Atmospheric River Brings Flood Risks, Avalanche Fears To Pacific Northwest

By Zuri Anderson

February 28, 2022

POV: Wild avalanche rushes down the groomed ski slopes in the beautiful Alps.
Photo: Getty Images

The Pacific Northwest is at risk of seeing some major flooding and even avalanches due to an "extreme" atmospheric river, according to CNN.

The National Weather Service in Portland tweeted that low pressure forming over the Pacific created this atmospheric river, "which is a narrow ribbon of enhanced moisture transport." This "river" is expected to trudge across the region with heavy rain. Residents will see the worst of it starting Monday morning (February 28) through Tuesday morning (March 1).

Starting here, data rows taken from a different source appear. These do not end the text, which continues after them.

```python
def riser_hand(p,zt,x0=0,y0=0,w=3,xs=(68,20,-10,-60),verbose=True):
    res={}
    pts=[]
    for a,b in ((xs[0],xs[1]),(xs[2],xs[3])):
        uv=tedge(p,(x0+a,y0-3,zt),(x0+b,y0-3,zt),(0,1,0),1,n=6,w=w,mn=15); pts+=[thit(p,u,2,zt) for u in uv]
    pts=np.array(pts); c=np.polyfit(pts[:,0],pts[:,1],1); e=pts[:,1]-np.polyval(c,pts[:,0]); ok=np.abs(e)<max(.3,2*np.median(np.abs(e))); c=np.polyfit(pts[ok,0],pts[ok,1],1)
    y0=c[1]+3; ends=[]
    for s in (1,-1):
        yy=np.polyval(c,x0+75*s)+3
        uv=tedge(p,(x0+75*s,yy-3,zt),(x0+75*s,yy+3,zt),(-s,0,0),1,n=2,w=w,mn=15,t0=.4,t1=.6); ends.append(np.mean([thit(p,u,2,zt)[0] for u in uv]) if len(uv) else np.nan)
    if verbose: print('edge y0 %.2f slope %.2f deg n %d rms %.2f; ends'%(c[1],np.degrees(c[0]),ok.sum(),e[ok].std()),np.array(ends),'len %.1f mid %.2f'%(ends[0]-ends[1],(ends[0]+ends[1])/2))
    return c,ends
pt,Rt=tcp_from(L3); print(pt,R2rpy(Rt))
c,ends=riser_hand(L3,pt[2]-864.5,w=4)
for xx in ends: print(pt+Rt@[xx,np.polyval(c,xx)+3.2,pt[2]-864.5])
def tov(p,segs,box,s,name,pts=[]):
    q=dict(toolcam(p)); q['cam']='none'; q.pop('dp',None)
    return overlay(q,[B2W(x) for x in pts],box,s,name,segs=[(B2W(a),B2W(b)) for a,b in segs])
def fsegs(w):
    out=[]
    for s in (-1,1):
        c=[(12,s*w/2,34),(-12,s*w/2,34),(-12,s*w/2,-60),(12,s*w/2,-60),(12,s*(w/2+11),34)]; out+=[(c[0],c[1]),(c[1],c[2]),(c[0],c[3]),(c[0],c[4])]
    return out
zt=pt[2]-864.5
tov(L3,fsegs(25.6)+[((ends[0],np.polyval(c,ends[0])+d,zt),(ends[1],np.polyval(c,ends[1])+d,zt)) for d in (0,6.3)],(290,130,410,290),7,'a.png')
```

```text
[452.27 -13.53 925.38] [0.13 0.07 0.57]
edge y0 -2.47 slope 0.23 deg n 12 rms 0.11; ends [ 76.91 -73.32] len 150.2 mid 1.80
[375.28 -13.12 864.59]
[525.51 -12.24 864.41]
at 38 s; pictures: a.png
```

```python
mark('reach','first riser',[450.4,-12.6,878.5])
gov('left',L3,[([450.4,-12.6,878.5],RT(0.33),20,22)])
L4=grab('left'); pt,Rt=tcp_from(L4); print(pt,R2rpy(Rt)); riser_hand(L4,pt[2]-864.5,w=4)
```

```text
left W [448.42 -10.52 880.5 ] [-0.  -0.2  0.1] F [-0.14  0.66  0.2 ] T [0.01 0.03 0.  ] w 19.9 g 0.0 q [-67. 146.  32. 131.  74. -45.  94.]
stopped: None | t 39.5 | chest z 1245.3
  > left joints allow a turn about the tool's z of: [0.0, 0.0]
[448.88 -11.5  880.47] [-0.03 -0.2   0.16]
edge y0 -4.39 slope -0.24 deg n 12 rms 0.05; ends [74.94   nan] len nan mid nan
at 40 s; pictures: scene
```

That also means potential "hazardous" weather events, including huge floods and avalanches in some areas. Avalanche warnings have been issued in the Cascades, and over five million people across Idaho, Oregon, and Washington are under flood watches, including Seattle, reporters say.

Weather experts say the warming temperatures, melting snowpack, and excessive rain will make the threat of avalanches "high."

"Avalanche warnings have been issued for almost all of our forecasting zones," according to the Northwest Avalanche Center. "Triggering a slide is likely and will be big enough to bury or kill you. Avoid travel in or below avalanche terrain."

The extra rain and snowmelt mean more runoff, increasing the risk of floods for several rives in Washington and Willamette Valley in Oregon, the Weather Prediction Center says.

Meteorologists say the atmospheric river will begin to weaken by Wednesday (March 2) with lighter rain and snow showers for the rest of the week.